Would any alien see the mathematical universe the same way we do? I ask as I hand out bags randomly filled with M&M’s. (Borrowed from the Internet) The students empty the bags and, in groups, count with their fingers, then tally first the number of whole finger counts – the base – then the left overs – the ones. Three tens and four ones, a group might say.
Then, hopefully after not eating anything, we count again but this time using only the space between the knuckle creases on a single hand, (excluding thumbs, surprisingly there are twelve such spaces.) Then a student reads out – two full bases followed by ten ones: same count, different base.
Next, we play the Alien Game: I describe the number of fingers the Alien has and the students show me how the Alien forms numbers: if it’s a three- fingered Alien, for example, then her six is 20, two bases, zero ones; similarly, a seven becomes 21, two bases, one ‘1.’

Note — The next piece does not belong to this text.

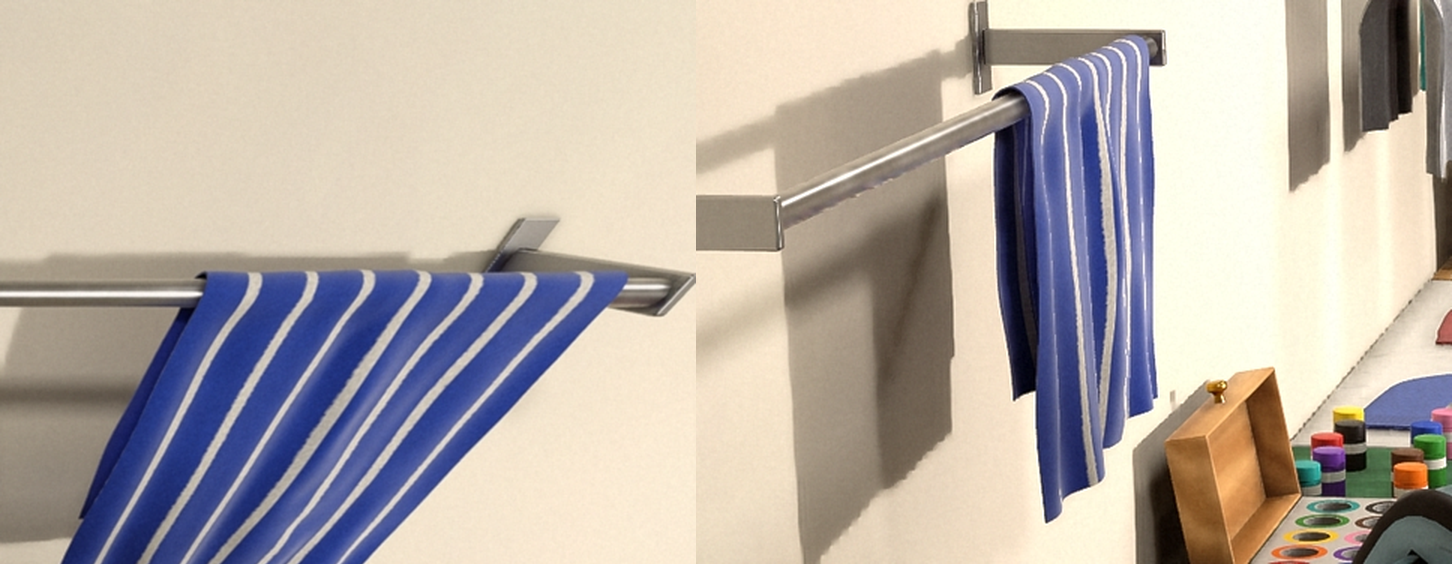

I tell the kids about the possibility that there was a Native American who had collected a lot of shells that once were a type of money and how this Native American didn’t want to carry all of her shells around but realized she’d need a system that would allow her to know her shells and finally she came up with one where instead of having to remember line after line after line, one for each shell, she only had to remember one scribble; one mark that allowed her to know the full total of her shells.
Once she figured out how to do this she had abstracted the numbers from the shells. And once this was done she played with the numbers, always according to the rules laid out by Boole of Boolean Algebra fame who said math is not necessarily about quanta; math is about the rules of a game where you assign meaning to symbols and then only allow operations that keep you within the assigned meanings. Then we discuss the most surprising aspect of abstracted math – that when you least expect it, abstractions strike upon a real word counterpoint, such as the Higgs Boson.
I started this program. It’s meant to carry on in the tradition of Mr. Patton (though, for the record, I named it The Susan Wildman Foundation after Steve and Susan Wildman, who picked up where Mr. Patton left off and whose debt I can never repay.)
I am not trying to discover future mathematicians. My goals are more modest: See as many students as possible, when they get to high school, realize something familiar in their math courses and have that feeling marshal into a confidence, encouraging them to try and feel good about a B, or better yet, a B+. Most importantly, just try.